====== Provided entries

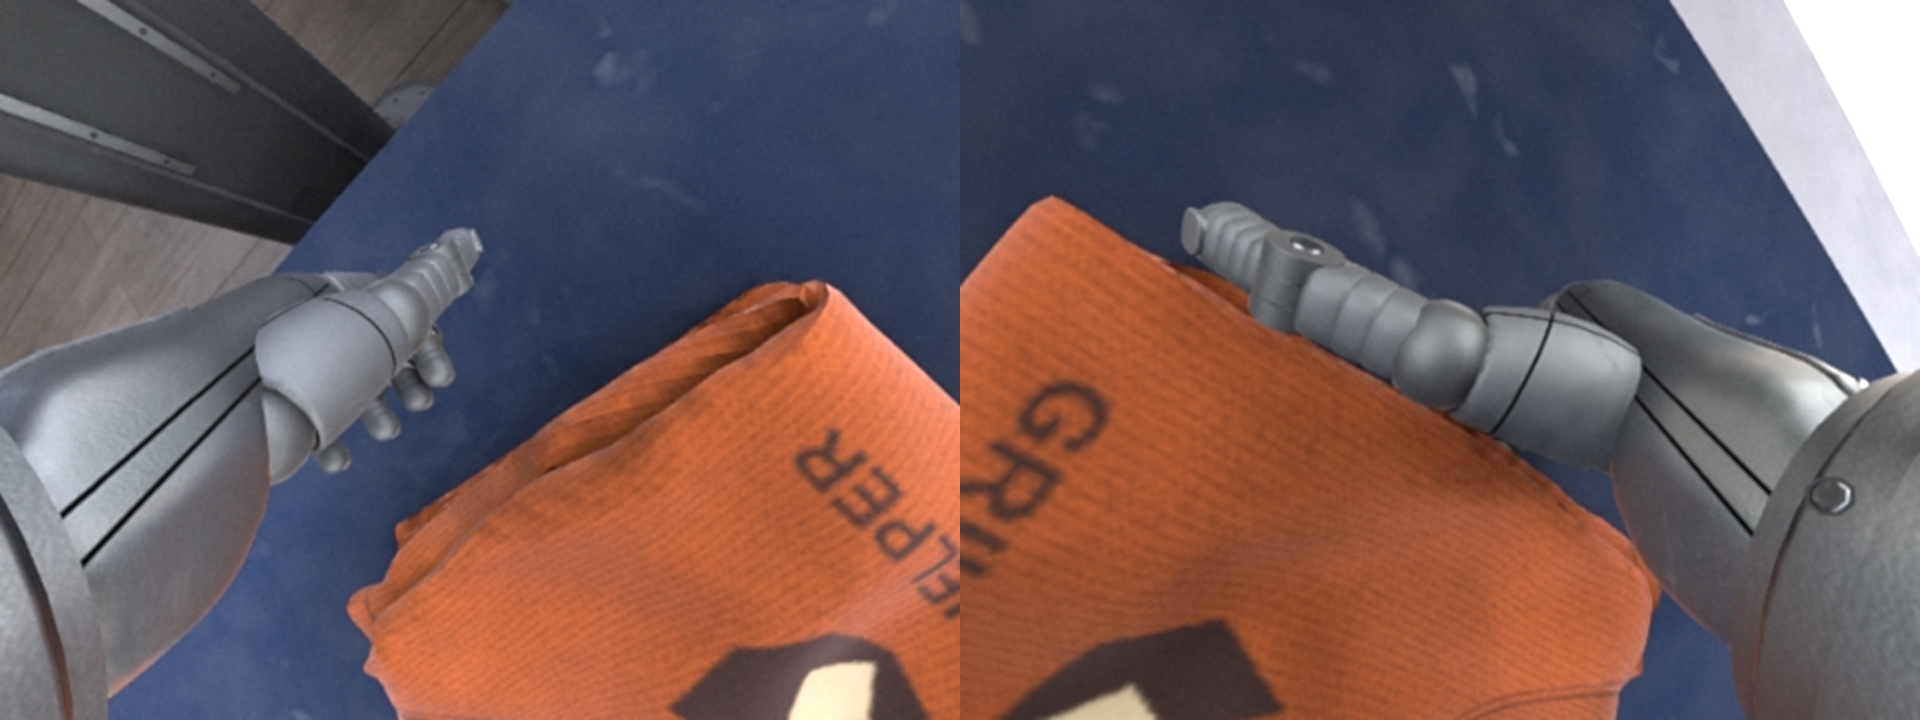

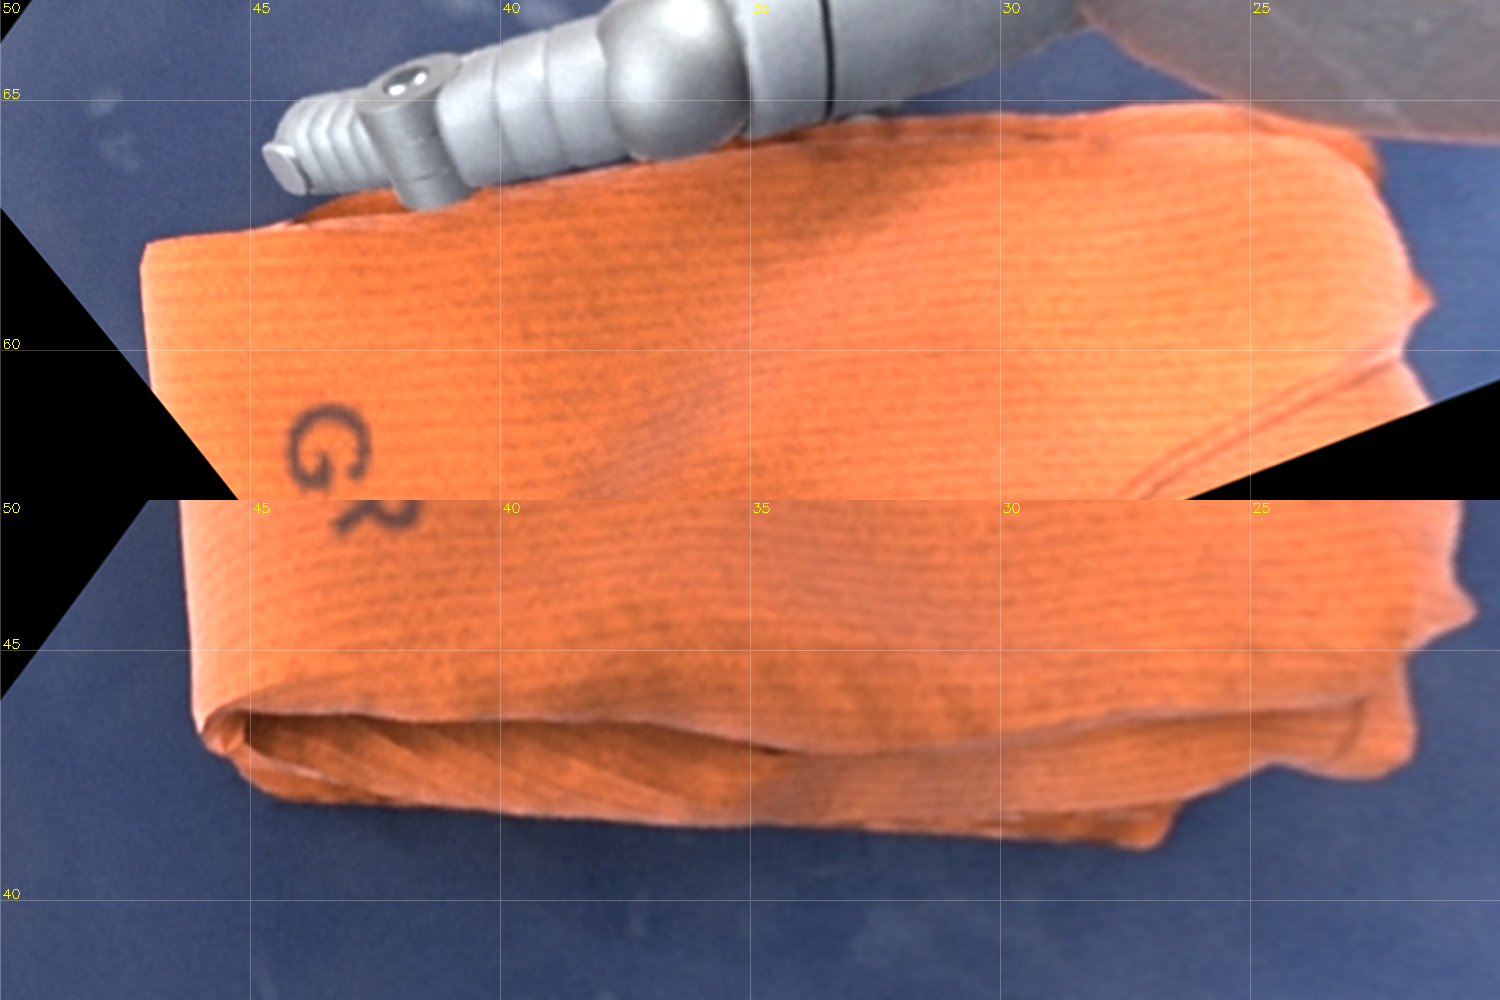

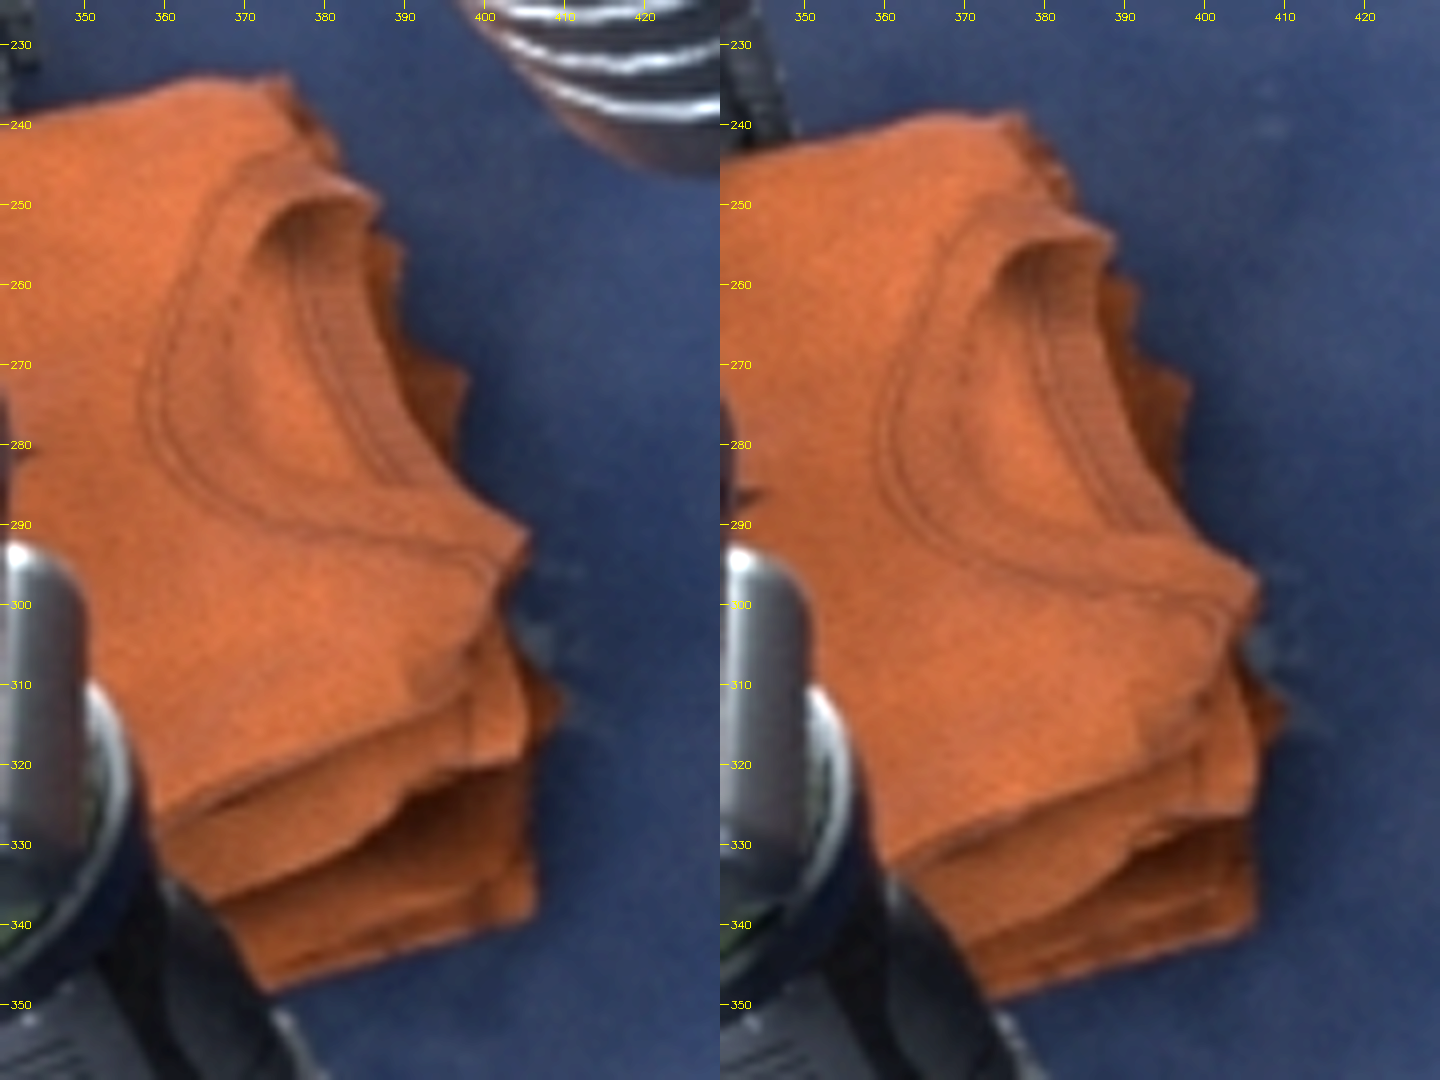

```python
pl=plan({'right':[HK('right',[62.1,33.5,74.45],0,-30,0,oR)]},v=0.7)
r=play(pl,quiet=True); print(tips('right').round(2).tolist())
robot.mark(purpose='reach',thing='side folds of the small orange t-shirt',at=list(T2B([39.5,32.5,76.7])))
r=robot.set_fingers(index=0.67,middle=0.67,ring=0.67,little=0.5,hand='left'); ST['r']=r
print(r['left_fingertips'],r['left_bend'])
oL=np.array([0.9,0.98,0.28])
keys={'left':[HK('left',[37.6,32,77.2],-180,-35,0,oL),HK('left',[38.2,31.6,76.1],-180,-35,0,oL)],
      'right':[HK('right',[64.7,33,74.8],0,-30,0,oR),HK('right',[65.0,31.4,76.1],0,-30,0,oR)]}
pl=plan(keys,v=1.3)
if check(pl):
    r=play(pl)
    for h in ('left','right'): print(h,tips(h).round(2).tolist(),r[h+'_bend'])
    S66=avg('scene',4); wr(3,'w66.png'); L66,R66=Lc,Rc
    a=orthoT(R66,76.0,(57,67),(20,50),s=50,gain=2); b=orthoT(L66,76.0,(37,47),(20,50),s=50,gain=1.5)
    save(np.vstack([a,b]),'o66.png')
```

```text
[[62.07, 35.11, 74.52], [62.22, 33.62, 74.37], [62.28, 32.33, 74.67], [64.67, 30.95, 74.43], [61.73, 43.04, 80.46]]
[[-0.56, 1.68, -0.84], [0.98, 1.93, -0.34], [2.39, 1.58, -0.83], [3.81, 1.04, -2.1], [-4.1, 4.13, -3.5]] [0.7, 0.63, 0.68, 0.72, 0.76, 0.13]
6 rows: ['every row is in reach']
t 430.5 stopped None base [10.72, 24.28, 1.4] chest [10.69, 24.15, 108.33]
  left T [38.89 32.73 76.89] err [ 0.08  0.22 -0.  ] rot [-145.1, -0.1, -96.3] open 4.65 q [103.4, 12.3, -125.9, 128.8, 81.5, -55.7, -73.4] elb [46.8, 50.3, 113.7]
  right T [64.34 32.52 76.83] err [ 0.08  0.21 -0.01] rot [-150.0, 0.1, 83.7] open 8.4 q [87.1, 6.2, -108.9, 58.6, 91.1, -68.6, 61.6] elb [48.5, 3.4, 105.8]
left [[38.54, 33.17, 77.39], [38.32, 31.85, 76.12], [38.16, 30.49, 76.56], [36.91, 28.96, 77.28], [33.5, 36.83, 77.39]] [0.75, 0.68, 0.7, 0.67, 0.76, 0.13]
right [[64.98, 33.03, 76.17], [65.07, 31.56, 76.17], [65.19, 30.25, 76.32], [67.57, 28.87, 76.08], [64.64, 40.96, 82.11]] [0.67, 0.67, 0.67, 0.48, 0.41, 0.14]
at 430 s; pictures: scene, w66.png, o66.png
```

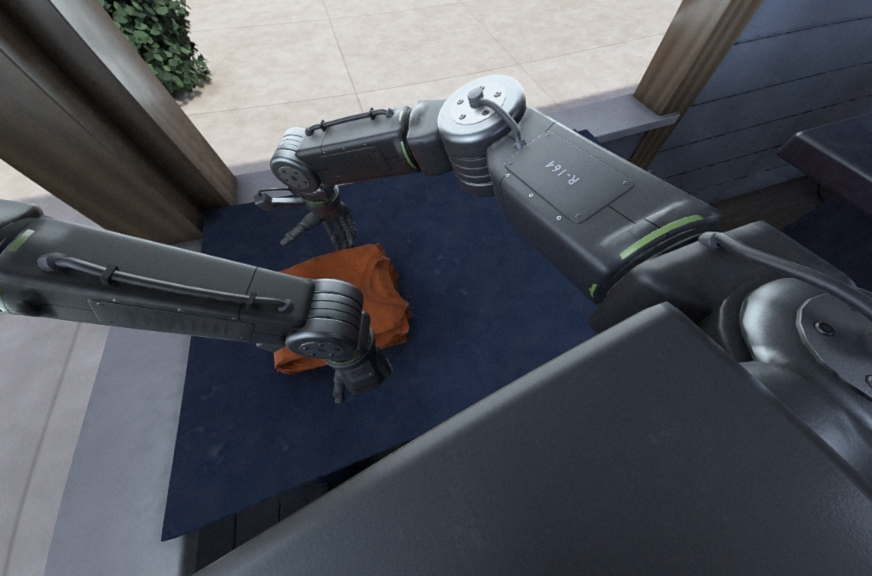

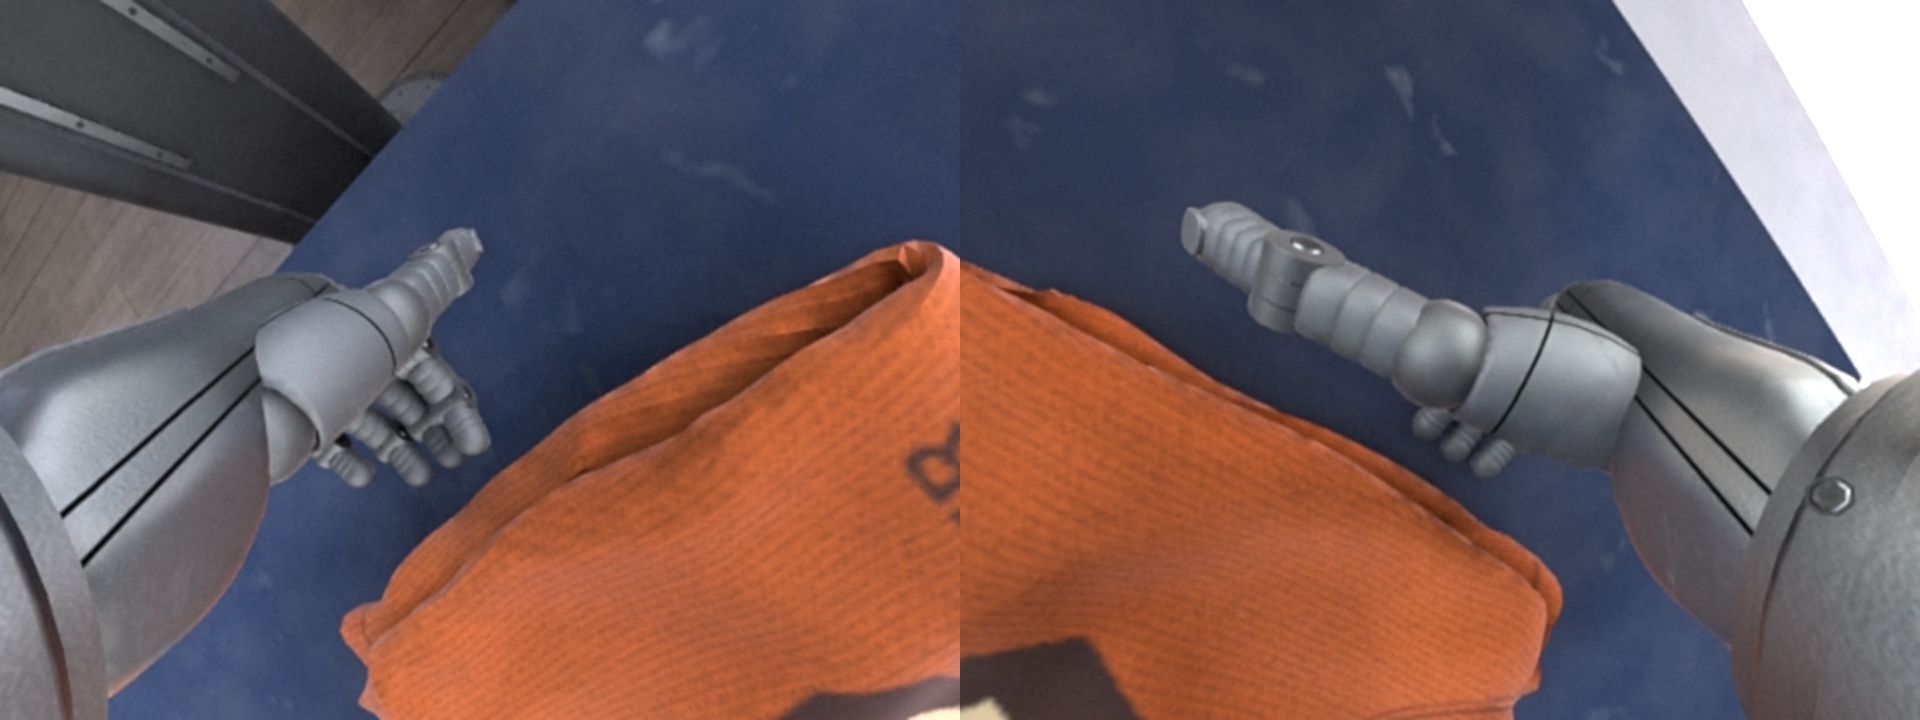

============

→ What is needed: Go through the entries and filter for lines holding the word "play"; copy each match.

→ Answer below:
r=play(pl,quiet=True); print(tips('right').round(2).tolist())
    r=play(pl)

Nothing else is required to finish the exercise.